Australia's health system – an overview

‘The Australian health system is world-class in both its effectiveness and efficiency: Australia consistently ranks in the best performing group of countries for healthy life expectancy and health expenditure per person.’ (World Health Organization 2003).

The Australian population has a generally good health status, with an average life expectancy at birth of 81.4 years (79.2 for men and 83.7 for women), one of the highest in the world. There are some groups with poor health status, notably Aboriginal and Torres Strait Islander peoples. Otherwise the pattern of disease is similar to that of other developed countries.

Australia’s robust private health sector is complemented by a universal public health system called Medicare. The way in which these two sectors have been combined and balanced ensures quality care and choice for all Australians.

Public sector

Almost 70% of total health expenditure in Australia is funded by government. The Australian Government contributes two-thirds of this and State, Territory and Local governments contribute the other third.

The two major national subsidy schemes are Medicare and the Pharmaceutical Benefits Scheme

Pharmaceutical Benefits Scheme

Government responsibilities

Australian Government

    • Sets national health policies and subsidises the health services provided by State and Territory governments and the private sector.

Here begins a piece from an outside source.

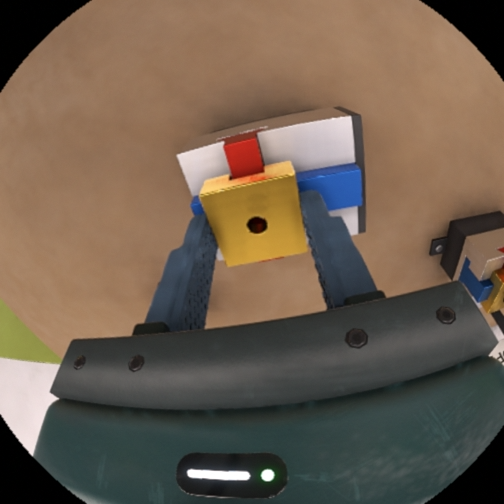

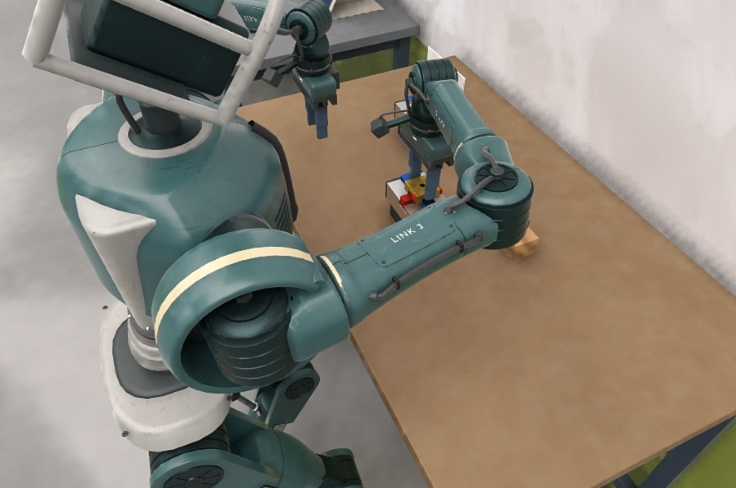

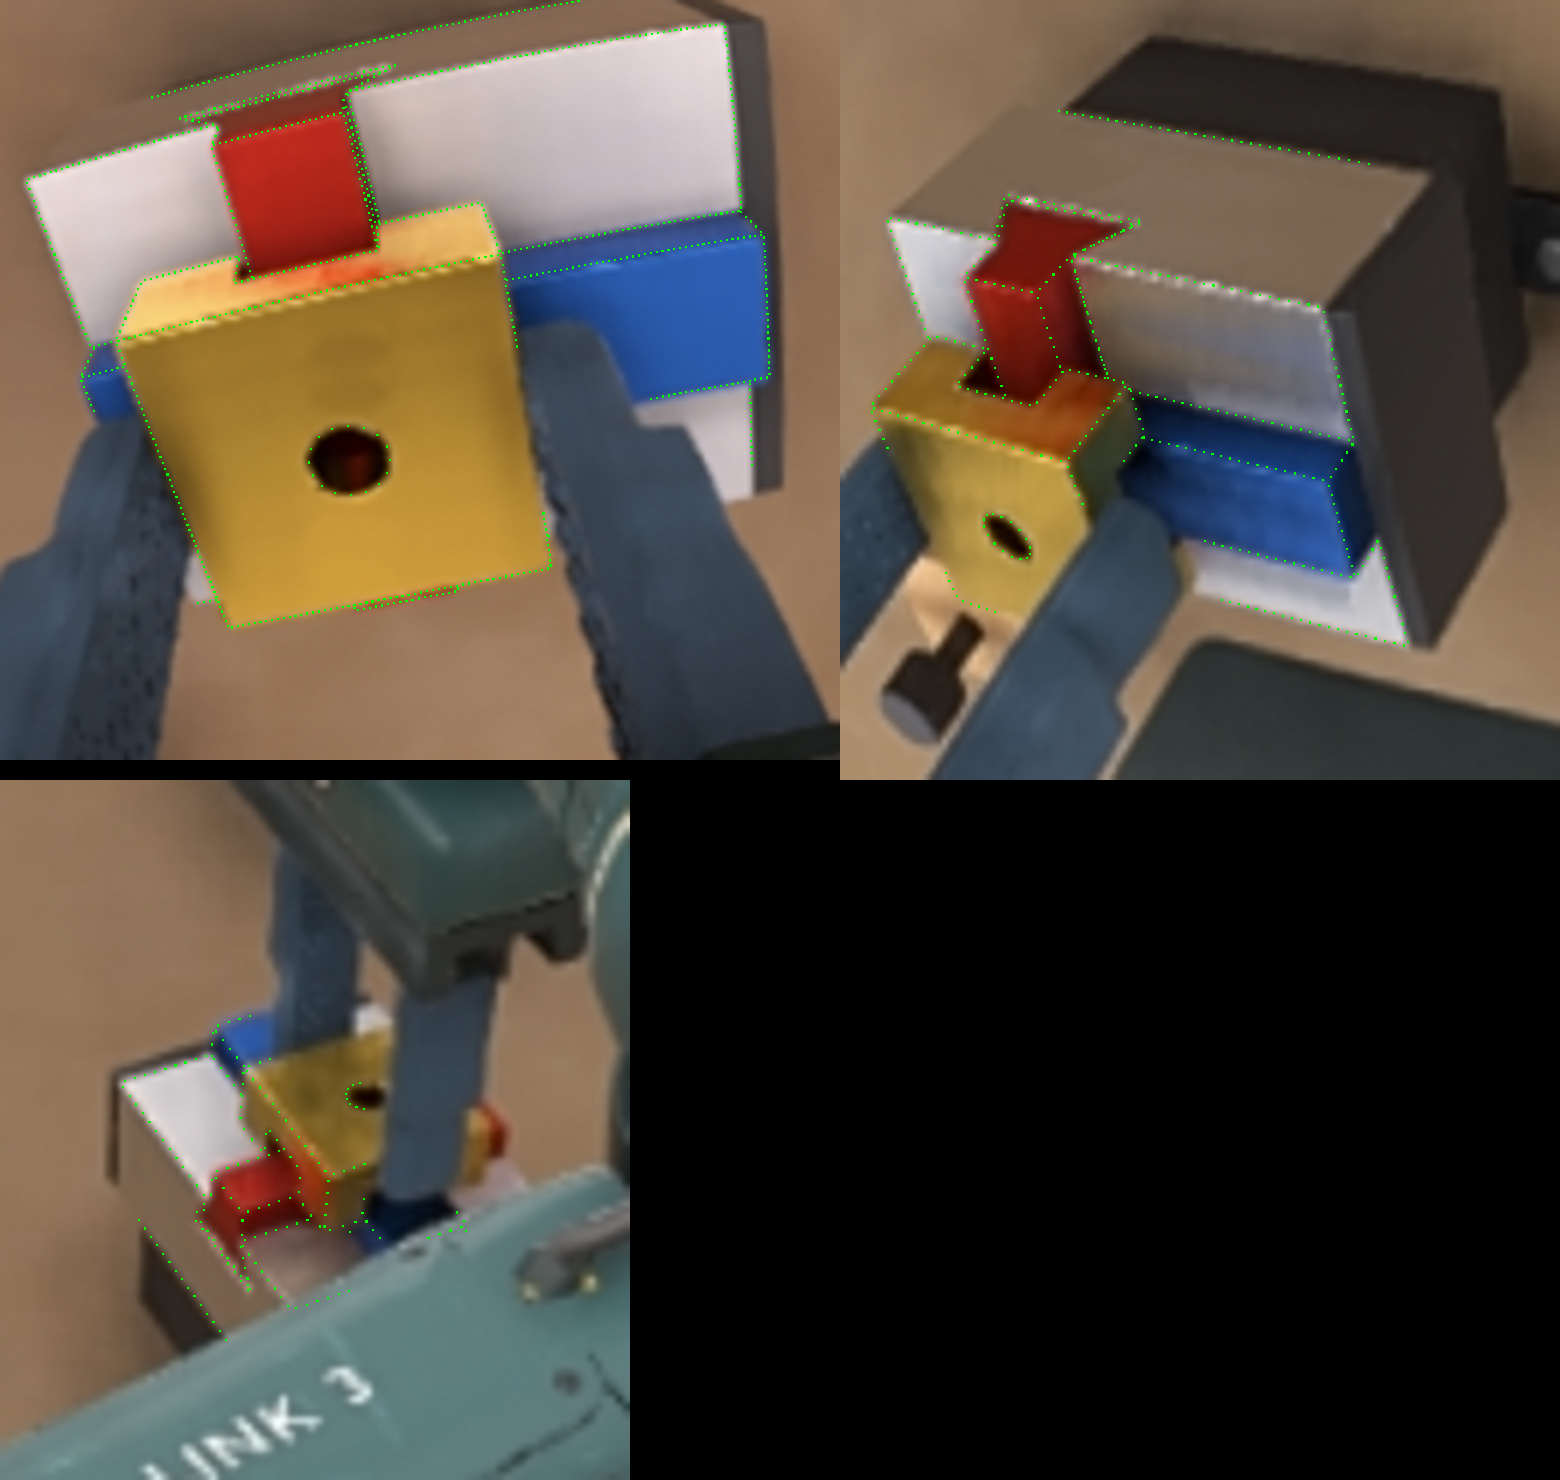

State and Territory governments

    • Deliver health services (including most acute and psychiatric hospitals).
    • Provide community and public health services.
    • Regulate health professionals.

Local governments

    • Provide environmental control - for example garbage disposal, clean water, health inspections.
    • Provide home care and personal preventive services, such as screening for breast cancer.

Private sector

The Australian Government provides a subsidy (of approximately 30%) to individuals who purchase private health insurance. Nearly half the population is insured for hospital and/or ancillary benefits.

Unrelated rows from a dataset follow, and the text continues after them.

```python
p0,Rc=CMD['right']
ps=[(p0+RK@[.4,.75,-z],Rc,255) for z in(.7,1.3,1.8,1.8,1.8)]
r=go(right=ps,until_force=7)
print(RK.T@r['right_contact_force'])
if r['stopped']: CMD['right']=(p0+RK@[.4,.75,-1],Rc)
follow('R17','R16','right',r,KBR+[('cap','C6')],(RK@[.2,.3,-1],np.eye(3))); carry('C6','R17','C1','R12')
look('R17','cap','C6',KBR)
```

Doctors in private practice are largely free to determine the number of rebateable services they provide and the fees they charge to patients.

Private health insurance

Private health insurance can cover:
    • private and public hospital charges (public hospitals only charge patients who elect to be private patients in order to be treated by the doctors of their choice)
    • a portion of medical fees for inpatient services
    • allied health/paramedical services (such as physiotherapists’ and podiatrists’ services)
    • some aids and appliances (such as spectacles).
Private health insurance does not usually cover medical fees for general practice services.

Accessing the healthcare system


Many patients’ first contact with the health system is through a GP. Patients can choose their own GP and are reimbursed for all or part of the GP’s fee by Medicare, depending on the GP’s billing arrangements.

Public hospitals

Patients can access public hospitals through emergency departments, where they may present on their own initiative, via the ambulance services, or after referral from a doctor. Public hospital emergency and outpatient services are provided free of charge to eligible persons.

Specialised care

For specialised care, patients can be referred to specialists, other health professionals, hospitals or community-based healthcare organisations.

Community-based services

These services - a range of which can be accessed directly by patients - provide care and treatment in areas such as mental health, alcohol and other drugs, and family planning.

Other private sector health professionals

Visits to dentists, physiotherapists, chiropractors and natural therapists are usually either paid for by the patients themselves or subsidised by private health insurance.

There are the special healthcare arrangements for members of the defence forces, and for war veterans and their dependants.